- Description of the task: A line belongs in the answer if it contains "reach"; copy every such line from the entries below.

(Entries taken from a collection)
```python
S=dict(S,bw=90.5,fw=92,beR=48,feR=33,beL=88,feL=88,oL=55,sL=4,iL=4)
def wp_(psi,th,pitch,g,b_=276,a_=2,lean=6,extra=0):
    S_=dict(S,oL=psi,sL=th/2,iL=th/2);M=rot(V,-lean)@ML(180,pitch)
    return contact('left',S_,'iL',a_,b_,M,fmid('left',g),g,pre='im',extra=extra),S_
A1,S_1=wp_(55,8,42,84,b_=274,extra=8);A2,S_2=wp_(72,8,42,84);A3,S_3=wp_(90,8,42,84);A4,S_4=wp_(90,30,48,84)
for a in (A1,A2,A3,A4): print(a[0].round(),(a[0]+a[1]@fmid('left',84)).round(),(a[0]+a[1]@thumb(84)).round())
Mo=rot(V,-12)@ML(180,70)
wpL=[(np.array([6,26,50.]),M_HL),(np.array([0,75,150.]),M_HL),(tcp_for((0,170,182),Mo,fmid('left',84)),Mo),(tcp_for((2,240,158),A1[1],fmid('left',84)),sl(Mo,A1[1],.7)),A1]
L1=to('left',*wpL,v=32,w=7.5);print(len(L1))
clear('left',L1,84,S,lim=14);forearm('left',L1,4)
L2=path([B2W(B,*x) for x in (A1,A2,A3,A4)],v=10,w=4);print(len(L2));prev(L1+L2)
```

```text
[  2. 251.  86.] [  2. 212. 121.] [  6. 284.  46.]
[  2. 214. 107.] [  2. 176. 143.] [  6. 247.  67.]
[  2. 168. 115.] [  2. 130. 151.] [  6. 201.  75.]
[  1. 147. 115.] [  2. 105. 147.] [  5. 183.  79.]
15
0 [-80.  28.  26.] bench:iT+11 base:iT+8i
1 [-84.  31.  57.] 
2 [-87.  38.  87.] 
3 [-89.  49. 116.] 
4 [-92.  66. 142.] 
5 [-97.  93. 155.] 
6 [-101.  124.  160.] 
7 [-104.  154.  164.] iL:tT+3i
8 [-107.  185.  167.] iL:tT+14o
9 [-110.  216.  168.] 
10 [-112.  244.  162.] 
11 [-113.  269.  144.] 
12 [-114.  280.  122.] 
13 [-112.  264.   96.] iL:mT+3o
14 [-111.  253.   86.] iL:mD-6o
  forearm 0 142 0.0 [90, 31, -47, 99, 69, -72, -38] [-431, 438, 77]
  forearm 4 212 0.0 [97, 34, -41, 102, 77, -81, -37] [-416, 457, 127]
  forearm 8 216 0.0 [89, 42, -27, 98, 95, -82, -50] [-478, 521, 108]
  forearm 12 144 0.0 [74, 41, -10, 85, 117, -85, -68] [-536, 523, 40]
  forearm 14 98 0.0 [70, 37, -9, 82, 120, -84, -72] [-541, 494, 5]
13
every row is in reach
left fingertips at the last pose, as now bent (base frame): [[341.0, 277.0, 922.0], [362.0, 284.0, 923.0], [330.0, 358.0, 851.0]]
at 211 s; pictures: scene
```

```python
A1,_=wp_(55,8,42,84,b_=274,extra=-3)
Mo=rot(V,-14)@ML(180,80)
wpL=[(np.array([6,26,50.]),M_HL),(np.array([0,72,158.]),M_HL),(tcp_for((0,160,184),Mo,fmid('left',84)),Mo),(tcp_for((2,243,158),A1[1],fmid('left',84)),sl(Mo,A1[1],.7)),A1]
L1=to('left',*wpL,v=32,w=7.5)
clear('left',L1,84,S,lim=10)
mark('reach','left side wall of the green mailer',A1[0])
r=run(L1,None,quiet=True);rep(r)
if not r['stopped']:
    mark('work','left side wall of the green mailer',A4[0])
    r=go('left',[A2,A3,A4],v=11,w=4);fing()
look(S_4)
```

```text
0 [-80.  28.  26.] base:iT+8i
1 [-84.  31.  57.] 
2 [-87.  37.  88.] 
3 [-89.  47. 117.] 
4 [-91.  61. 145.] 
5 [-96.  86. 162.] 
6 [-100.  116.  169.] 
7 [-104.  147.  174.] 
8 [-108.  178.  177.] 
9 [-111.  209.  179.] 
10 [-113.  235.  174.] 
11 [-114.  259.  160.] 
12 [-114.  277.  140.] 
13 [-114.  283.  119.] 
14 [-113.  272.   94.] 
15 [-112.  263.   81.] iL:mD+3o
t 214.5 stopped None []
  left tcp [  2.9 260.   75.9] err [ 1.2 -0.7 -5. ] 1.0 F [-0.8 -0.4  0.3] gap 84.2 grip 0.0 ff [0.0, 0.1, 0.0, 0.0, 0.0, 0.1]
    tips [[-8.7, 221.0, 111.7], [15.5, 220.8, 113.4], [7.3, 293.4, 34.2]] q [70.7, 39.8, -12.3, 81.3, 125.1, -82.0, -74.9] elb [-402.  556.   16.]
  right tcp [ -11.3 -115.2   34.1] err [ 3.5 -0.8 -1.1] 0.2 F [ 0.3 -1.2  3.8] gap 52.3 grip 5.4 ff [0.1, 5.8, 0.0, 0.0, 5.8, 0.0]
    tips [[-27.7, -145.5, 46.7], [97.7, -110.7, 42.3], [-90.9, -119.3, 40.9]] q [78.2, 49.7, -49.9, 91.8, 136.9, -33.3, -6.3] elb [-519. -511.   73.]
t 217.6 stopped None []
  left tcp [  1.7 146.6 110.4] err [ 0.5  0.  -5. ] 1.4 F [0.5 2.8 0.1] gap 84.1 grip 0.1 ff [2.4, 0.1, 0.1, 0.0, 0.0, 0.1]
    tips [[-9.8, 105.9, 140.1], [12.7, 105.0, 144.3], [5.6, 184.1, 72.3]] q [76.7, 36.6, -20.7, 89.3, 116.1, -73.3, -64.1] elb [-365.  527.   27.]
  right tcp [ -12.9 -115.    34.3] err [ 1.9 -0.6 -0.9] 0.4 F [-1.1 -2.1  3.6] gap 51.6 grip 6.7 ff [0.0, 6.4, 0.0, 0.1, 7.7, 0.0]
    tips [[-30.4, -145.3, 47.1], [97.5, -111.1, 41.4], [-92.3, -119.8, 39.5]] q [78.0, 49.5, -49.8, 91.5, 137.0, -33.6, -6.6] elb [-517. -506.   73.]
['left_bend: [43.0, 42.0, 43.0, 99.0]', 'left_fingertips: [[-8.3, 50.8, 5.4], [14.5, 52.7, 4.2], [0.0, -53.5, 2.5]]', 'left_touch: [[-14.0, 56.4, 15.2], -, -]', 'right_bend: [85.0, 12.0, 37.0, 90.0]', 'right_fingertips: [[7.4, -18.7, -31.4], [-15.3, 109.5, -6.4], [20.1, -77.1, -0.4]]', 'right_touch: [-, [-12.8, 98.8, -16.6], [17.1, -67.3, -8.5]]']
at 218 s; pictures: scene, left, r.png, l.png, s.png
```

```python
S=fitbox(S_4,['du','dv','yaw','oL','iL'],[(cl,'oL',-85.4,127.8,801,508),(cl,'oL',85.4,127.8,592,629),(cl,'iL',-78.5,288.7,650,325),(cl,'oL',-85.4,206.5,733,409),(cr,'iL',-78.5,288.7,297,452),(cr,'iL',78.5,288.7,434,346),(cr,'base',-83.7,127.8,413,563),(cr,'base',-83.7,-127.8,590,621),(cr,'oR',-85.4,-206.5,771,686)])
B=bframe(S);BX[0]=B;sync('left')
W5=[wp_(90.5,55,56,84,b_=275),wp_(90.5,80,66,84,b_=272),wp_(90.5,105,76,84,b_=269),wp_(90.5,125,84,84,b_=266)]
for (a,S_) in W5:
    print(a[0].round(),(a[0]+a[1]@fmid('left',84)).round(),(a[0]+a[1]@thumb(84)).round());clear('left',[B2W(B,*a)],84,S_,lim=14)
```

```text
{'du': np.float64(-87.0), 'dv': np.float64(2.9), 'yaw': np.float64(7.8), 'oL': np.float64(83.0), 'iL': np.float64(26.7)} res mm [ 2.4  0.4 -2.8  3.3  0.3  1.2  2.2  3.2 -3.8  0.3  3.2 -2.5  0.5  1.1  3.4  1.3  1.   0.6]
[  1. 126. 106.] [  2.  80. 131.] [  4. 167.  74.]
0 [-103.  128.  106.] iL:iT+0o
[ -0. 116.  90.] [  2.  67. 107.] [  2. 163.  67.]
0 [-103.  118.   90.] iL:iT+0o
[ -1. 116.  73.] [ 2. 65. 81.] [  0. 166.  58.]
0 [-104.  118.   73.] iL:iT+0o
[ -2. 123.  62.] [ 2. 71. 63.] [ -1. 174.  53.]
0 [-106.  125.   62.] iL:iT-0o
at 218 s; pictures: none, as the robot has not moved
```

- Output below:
every row is in reach
mark('reach','left side wall of the green mailer',A1[0])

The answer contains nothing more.